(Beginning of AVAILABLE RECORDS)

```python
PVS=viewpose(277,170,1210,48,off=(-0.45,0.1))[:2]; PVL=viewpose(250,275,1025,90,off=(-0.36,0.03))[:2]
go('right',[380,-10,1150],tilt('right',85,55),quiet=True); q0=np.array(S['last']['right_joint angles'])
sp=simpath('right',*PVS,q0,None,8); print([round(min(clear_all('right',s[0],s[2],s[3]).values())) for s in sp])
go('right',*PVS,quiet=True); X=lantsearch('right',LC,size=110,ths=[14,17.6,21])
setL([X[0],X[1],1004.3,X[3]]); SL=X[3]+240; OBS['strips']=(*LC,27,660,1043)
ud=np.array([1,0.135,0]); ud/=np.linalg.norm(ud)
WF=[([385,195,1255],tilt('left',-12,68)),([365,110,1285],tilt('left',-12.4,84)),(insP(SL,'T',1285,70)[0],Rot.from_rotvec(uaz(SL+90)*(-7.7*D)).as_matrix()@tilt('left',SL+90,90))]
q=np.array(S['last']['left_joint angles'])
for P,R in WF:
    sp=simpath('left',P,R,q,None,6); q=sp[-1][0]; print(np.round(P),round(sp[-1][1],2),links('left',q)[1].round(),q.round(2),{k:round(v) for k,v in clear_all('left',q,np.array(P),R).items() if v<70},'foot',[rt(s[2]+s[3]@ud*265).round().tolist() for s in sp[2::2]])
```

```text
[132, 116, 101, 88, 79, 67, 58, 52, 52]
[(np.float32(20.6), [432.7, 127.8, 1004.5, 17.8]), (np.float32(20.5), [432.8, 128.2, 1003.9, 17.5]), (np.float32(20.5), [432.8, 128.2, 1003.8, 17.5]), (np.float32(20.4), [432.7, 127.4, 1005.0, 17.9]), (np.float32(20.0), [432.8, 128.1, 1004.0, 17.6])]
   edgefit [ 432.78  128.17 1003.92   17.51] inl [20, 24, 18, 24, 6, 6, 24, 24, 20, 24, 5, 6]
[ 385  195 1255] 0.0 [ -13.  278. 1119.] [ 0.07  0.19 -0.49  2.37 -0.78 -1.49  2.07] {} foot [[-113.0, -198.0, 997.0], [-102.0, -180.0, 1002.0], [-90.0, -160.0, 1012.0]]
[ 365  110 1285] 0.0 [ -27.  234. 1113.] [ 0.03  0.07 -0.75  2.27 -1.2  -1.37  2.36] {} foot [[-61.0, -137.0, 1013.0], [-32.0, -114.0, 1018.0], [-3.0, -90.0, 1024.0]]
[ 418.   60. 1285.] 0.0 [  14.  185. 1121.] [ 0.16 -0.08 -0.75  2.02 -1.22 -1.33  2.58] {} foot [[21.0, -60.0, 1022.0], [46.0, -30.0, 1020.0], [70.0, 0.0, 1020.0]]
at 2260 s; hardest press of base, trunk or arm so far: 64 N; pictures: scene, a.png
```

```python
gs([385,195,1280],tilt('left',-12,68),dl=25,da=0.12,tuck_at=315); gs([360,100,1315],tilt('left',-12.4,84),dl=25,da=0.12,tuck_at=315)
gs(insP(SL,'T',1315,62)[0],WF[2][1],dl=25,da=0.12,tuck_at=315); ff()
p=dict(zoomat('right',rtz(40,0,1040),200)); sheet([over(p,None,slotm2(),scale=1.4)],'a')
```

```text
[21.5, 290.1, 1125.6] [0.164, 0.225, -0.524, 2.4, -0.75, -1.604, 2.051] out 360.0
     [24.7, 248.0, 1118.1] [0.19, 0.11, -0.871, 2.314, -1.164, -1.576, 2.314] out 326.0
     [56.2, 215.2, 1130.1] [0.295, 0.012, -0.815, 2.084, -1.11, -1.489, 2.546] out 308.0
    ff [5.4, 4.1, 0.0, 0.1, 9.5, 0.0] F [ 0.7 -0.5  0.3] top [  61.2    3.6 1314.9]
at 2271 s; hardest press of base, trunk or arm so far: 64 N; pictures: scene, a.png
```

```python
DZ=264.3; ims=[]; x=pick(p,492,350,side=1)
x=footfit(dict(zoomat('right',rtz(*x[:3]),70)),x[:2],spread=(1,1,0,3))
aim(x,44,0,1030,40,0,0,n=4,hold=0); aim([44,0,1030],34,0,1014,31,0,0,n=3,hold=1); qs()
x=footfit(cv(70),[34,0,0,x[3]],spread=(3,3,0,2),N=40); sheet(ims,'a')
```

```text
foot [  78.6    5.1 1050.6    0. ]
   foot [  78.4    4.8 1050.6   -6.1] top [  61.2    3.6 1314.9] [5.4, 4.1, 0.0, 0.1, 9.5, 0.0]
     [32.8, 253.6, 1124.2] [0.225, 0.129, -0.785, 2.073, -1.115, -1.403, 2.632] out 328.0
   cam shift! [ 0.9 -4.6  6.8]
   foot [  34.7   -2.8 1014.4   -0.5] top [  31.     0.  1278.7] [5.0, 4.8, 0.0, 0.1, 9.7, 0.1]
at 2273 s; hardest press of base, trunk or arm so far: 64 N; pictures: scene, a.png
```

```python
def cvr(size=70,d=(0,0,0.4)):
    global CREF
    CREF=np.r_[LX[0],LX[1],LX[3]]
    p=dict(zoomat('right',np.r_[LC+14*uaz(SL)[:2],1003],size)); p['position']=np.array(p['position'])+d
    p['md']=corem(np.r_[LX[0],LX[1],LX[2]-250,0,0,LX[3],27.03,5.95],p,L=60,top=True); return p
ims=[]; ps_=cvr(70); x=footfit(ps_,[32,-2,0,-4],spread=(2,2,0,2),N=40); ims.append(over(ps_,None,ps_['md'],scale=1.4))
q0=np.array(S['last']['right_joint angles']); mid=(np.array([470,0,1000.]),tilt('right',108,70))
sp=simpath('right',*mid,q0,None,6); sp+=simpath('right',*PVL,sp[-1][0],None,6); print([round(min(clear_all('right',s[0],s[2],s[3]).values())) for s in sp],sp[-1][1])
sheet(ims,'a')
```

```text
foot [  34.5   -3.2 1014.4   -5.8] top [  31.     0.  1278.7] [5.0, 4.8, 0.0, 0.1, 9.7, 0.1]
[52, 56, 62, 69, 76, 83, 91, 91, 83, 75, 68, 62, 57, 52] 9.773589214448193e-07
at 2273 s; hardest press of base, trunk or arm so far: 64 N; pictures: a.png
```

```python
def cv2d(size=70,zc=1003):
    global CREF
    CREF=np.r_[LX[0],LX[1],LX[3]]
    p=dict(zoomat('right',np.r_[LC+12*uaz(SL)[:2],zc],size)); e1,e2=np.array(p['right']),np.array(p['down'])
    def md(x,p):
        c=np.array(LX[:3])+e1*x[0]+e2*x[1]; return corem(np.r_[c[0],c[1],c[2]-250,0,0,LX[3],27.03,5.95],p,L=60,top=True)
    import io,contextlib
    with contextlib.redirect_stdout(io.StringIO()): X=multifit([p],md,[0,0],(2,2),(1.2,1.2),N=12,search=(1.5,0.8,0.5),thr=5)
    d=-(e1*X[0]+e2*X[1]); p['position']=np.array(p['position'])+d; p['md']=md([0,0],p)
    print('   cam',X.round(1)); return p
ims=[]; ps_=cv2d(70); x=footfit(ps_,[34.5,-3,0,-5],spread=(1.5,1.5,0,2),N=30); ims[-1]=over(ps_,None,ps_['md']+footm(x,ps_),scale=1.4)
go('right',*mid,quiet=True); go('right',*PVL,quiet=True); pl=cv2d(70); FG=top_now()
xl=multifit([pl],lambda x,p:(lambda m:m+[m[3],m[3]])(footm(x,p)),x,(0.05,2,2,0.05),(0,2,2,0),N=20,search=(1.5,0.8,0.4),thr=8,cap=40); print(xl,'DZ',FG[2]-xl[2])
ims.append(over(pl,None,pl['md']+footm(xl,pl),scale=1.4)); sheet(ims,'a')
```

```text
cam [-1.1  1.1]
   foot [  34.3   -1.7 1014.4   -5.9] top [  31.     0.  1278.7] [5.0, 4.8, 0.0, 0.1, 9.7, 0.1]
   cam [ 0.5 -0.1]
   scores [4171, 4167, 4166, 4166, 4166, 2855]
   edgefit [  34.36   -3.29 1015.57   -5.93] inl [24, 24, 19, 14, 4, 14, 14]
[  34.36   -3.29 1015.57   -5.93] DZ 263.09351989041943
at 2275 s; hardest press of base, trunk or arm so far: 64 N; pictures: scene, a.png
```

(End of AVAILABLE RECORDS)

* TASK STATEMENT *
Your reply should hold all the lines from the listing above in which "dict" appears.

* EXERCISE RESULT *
p=dict(zoomat('right',rtz(40,0,1040),200)); sheet([over(p,None,slotm2(),scale=1.4)],'a')
x=footfit(dict(zoomat('right',rtz(*x[:3]),70)),x[:2],spread=(1,1,0,3))
    p=dict(zoomat('right',np.r_[LC+14*uaz(SL)[:2],1003],size)); p['position']=np.array(p['position'])+d
    p=dict(zoomat('right',np.r_[LC+12*uaz(SL)[:2],zc],size)); e1,e2=np.array(p['right']),np.array(p['down'])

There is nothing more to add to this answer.